Kini, usahanya berkembang pesat dengan 12 cabang di berbagai kota besar.
Dari Karier Mapan ke Dapur Bakso
Dion Widjaja dulu punya pekerjaan bergengsi di Australia. Tapi setiap kali pulang ke Indonesia, satu hal yang selalu ia cari adalah bakso. “Saya benar-benar suka bakso. Begitu sampai Indonesia pasti langsung cari bakso,” kenangnya.
Suatu ketika ia mencoba bakso rusuk dengan kuah segar dan iga empuk yang direbus, bukan dibakar. Dari situlah ia sadar, cinta pada makanan bisa jadi awal dari sebuah perjalanan besar.

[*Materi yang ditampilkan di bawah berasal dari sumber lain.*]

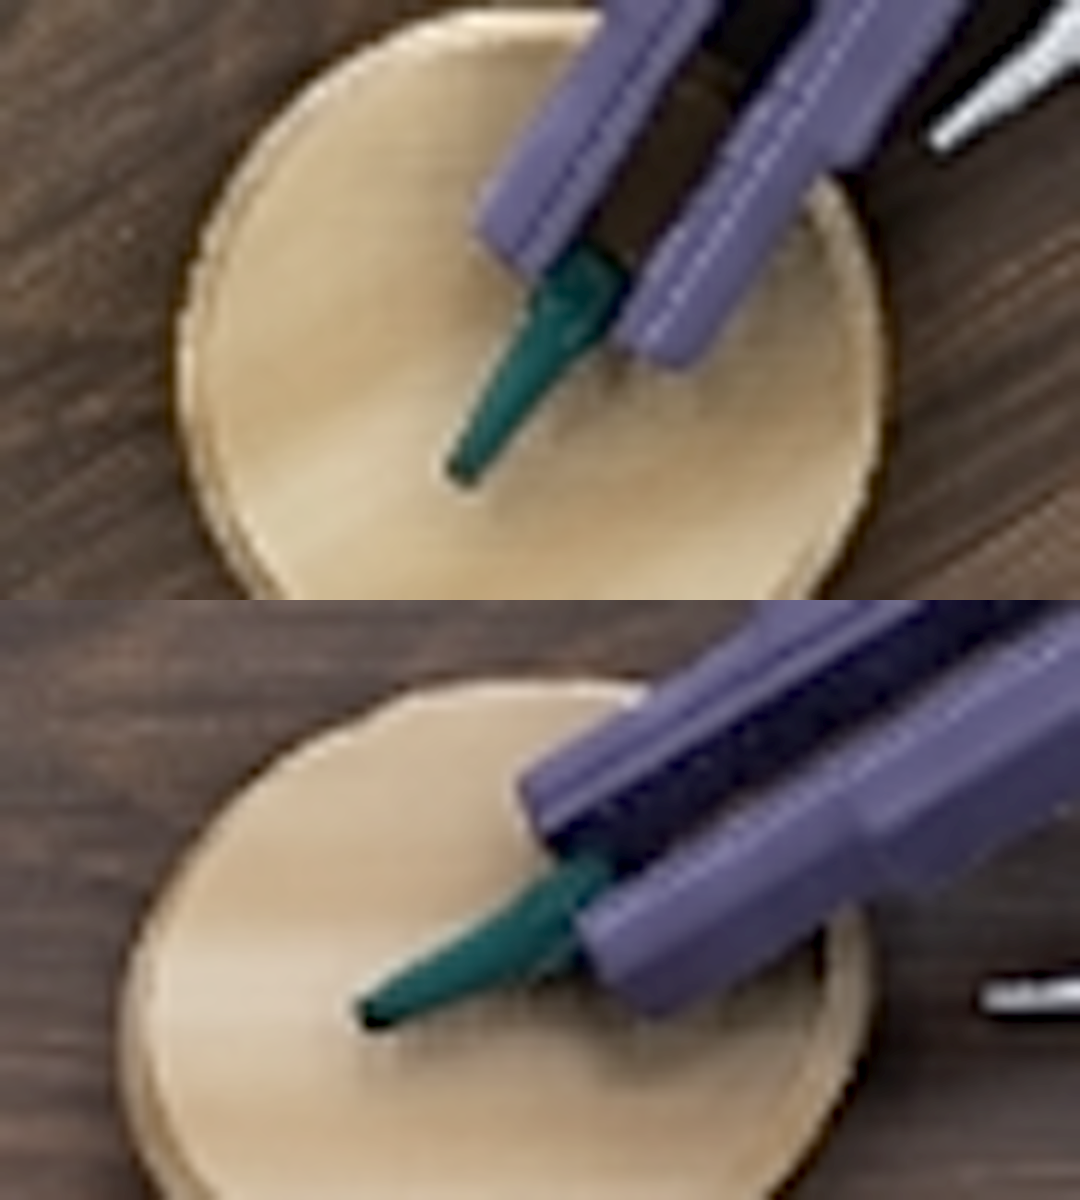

Keputusan Dion untuk berbisnis bakso sempat bikin teman-temannya kaget. “Kenapa ninggalin kerjaan bagus di Australia cuma buat jualan bakso?” begitu kira-kira komentar mereka.
Namun, Dion yakin bahwa bisnis terbaik adalah yang dijalani dengan hati. Karena itu, ia memilih menjadikan bakso rusuk makanan favoritnya sebagai jalan hidup sekaligus peluang untuk membuka lapangan kerja.
Dari Satu Gerai ke 12 Cabang
Tekad Dion ternyata berbuah manis. Kini, Bakso Rusuk Samanhudi punya 12 cabang di 10 kota, mulai dari Jakarta, Bekasi, sampai Bandung.
Brand ini juga kerap ikut serta di festival kuliner bergengsi, salah satunya TikTok Food Fest 2025 di Hutan Kota GBK pada 11-12 Oktober mendatang.
Dari sekadar kecintaan pada semangkuk bakso, Dion berhasil membuktikan bahwa passion yang dijalani dengan sungguh-sungguh bisa membawa kesuksesan. Kisahnya jadi bukti bahwa kadang jalan yang tak biasa justru bisa mengantarkan kita pada pencapaian luar biasa.